I reach out to them...and they reach back. I open the trunk, and there they are as colorful and true as the day I tucked them away.  Forgivingly embracing me.  Despite my careless absence, they love me still.

True friends.

I am so thankful for their gift of endless love.

Friday, March 2, 2012

What goes on at 4am

Ok, it's now 5:30am, but I woke up at 4.  Usually, I toss and turn and try to convince (or beg) myself to fall back to sleep, but tonight I got up, turned on some music, warmed up my corn pillow to put on my aching shoulder, and wrote out my thoughts. As tired as I am going to be in 6 hours, at this moment I feel peace. I've gotten it off my chest and out into the universe.  This is much better than the panic I normally feel as I count down the minutes of sleep I am losing.

And then I read some old poetry of mine and came across this from shortly after I moved to Nashville years ago.  More years than I can believe.  It's funny how we think we've changed so much, but then again, not really.

3:17 a.m.

it's 3:17 a.m.
sleep was here
but left early.


too much to think about.
too much to feel.


so i turn on the light,
pick up a pen,
and pretend
to ignore the ache in my neck
caused by the ache
at the center of my chest.


there is a sound to the silence around me.
the refrigerator bellows,
floor creaks,
lightswitch snaps,
pen clicks and hums against the page.
but there are no voices.
no need for conversation
at this early hour,
or when you're alone.


my tiny apartment is chilly
at 3:17 a.m.
so i turn up the heat


but the wood beneath my feet
stays cold.


~peace

Sunday, February 19, 2012

Honesty is such a lonely word

Honesty is such a lonely word. (~Billy Joel)
I realized today how often I say something that is not entirely true…or hold myself back from saying something that is true.  I do this to a) not be criticized or b) not hurt someone’s feelings.
Now, I certainly never want to hurt anyone’s feelings.  But there are times when someone is saying or doing something so hurtful to me that I can feel my heart splitting in two. I can feel every blood vessel in my body screaming to burst with tears or punches.  I want to spew fire and hurt back.  I will even draw the bow and pull back the arrow of retaliation with full intent to shoot and kill, but

Bite your tongue.
Bite your tongue

Bite your tongue.

And I do.  Even when inside I want to scream “how could you, how could you, how could you?!”

I have issues.  We all do.  But the people I respect the most are those that stand up and say “Yes, I am fucked up…but this is ME…accept it or move on.”  To my dismay, I am not yet one of those people.
However, I am wholly aware of my shortcomings, as, I suspect, are most people of their own. 

So why judge, try to reign over or to make changes that are not yours to make?
Look in the mirror.  Look hard and honestly.  Imagine hurtful words strewn across your brow by someone who does not know you and has not walked in your shoes.  Turn your critical eye on yourself.

If you don’t see it…look a little longer.  And when you finally recognize the bloodied and bruised fossils of those who have unjustly judged you, maybe then you’ll realize.  Maybe we all will.
Don’t allow it…and don’t do it.

This is as much a message to my own self as it is to anyone reading this.
Peace.

Wednesday, February 1, 2012

You may look like a celebrity, but you're no Picasso

I watched "Midnight in Paris" the other night, and it lifted my creative spirit high, high, high.  The days of unfettered karmic kinship must have been so fulfilling, so enlightening, so free and trusting...the reason that Paris in the 20's changed the world of creativity...and to me, the world in general.  They took in everything and everyone because they FELT it.  There was no considering whether this person or that was someone weird or not like the others or not to be trusted.  They were FREE of that baggage.  They just loved and felt, and laughed, and created, and created, and created.
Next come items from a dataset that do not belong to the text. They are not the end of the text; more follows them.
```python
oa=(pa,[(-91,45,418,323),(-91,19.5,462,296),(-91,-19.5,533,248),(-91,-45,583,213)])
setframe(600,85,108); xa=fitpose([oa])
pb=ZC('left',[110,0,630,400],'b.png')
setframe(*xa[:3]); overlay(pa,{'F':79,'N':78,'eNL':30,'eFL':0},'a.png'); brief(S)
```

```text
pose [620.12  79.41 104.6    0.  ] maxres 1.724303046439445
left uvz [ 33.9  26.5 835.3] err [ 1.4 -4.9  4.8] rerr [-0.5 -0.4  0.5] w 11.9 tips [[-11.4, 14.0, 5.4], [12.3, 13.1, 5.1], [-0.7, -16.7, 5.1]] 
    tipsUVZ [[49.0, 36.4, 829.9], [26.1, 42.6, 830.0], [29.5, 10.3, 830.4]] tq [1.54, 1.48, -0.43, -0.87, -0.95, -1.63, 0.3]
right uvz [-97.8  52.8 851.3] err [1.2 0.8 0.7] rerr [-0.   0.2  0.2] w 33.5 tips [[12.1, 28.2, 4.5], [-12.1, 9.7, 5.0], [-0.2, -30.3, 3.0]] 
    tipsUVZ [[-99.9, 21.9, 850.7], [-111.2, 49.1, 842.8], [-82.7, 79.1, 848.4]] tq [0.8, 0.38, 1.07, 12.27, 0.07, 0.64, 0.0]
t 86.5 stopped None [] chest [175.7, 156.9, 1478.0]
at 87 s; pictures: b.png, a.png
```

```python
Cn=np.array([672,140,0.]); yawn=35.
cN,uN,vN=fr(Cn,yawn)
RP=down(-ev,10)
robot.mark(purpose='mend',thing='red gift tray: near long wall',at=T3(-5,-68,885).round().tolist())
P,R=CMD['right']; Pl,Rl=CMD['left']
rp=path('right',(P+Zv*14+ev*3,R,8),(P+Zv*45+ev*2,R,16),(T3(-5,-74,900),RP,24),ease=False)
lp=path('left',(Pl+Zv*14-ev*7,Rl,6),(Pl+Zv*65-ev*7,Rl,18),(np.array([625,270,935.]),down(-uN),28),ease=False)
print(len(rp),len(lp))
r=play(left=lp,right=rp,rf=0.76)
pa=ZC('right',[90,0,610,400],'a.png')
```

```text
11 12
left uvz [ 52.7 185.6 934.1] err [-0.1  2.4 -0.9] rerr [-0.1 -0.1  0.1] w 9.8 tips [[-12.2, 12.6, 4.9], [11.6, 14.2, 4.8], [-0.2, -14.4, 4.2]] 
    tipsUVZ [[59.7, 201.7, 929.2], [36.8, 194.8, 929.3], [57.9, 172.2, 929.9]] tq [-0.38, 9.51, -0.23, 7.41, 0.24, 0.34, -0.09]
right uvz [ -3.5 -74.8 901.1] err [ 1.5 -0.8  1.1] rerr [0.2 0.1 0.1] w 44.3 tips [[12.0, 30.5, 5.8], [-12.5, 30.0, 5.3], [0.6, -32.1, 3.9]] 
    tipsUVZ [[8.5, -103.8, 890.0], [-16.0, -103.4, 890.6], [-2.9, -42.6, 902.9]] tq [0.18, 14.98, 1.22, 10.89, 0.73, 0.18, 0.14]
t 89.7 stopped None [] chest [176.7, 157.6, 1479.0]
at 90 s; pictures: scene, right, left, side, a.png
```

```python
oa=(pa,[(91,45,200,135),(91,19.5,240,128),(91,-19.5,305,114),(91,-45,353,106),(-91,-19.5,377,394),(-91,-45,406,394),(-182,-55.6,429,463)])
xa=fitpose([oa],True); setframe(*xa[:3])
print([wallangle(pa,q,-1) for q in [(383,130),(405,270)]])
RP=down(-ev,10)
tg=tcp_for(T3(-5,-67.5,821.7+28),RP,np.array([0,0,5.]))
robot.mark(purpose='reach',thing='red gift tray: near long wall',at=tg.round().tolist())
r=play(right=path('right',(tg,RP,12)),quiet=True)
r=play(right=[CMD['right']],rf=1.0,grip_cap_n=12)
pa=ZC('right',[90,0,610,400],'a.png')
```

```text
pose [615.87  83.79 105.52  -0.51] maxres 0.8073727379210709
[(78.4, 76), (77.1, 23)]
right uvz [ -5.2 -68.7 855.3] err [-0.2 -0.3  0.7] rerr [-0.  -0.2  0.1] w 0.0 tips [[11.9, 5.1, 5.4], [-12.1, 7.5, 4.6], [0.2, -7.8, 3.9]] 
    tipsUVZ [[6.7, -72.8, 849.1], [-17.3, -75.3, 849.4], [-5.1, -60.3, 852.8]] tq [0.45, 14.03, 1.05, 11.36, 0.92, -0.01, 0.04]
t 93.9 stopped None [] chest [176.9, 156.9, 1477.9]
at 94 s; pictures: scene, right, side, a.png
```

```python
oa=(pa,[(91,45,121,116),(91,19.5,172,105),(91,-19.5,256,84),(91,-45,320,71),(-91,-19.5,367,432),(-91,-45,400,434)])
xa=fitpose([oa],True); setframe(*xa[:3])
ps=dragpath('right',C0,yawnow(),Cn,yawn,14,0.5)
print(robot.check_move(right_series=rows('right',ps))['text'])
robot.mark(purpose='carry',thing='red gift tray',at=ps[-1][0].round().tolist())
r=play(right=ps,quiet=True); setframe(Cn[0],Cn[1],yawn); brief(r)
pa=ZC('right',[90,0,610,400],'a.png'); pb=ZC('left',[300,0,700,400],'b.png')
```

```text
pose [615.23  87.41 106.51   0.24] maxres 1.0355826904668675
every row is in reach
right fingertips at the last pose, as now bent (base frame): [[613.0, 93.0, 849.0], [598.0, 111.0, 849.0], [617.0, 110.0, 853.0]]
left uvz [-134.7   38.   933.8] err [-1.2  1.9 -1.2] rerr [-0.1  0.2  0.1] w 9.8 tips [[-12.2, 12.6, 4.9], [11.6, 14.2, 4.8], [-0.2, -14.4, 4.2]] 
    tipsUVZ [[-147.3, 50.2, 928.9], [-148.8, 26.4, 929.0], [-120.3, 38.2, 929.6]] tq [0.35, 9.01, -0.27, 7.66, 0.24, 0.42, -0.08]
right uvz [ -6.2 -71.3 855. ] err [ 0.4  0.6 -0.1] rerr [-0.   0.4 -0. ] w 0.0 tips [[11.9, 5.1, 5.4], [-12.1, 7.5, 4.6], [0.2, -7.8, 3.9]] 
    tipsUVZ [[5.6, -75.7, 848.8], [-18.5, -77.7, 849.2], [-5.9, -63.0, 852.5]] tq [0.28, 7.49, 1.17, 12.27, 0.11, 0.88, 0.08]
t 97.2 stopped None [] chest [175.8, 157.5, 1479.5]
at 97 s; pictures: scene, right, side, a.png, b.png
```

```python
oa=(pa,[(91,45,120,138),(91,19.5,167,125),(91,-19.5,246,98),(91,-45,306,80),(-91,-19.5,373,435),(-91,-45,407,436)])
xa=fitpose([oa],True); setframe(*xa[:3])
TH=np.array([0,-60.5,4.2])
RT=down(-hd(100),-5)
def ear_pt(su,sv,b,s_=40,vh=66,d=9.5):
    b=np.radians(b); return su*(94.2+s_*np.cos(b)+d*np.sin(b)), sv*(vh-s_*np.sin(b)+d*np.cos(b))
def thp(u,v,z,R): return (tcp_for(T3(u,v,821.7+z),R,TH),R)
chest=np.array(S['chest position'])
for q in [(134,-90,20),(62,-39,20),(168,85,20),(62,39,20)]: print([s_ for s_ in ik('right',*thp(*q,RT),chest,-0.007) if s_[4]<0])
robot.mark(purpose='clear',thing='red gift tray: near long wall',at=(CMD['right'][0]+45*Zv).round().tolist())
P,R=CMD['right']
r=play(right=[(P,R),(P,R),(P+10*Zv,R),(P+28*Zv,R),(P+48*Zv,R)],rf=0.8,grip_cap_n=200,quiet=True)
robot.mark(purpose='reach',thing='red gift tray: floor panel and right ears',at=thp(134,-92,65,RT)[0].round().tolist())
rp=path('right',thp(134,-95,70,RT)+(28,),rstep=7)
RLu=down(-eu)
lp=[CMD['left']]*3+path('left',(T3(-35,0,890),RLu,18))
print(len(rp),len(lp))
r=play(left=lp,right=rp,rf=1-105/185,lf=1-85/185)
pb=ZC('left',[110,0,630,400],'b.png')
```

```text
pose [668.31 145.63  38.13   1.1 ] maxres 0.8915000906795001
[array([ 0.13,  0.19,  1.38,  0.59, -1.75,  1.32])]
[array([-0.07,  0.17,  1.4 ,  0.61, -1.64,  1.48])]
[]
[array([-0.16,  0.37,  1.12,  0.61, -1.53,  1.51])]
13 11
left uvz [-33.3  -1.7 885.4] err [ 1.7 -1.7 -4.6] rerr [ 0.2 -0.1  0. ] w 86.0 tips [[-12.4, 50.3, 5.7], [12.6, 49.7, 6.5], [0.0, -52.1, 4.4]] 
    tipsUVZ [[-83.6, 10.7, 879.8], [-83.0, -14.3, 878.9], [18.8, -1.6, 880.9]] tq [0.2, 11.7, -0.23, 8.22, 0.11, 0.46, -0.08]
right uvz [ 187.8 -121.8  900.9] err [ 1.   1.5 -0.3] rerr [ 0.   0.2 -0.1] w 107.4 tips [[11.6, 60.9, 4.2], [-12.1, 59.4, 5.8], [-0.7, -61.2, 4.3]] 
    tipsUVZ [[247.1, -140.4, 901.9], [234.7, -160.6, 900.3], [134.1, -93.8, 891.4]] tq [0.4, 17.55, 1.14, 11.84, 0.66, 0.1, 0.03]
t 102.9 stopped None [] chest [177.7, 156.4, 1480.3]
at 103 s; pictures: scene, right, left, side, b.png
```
Or at least that's my ideal take on it.

Today, instead of seeing the lonely artist sitting next to us...or on the curb or walking alone...we see someone that could be a stalker, a killer, or at the very least, a weird person of whom we must beware.

What has happened?

I know I am not the most outwardly social person, but I still recognize the priceless value of interacting with the person sitting next to me. 

Yes, the world can be scary, but if we lose touch with each other personally, what do we have left? A computer screen?

People still mistake kindness to be weakness...or even worse, weirdness.  If someone talks to you in line at lunch does your skin crawl or does your soul see another human  being?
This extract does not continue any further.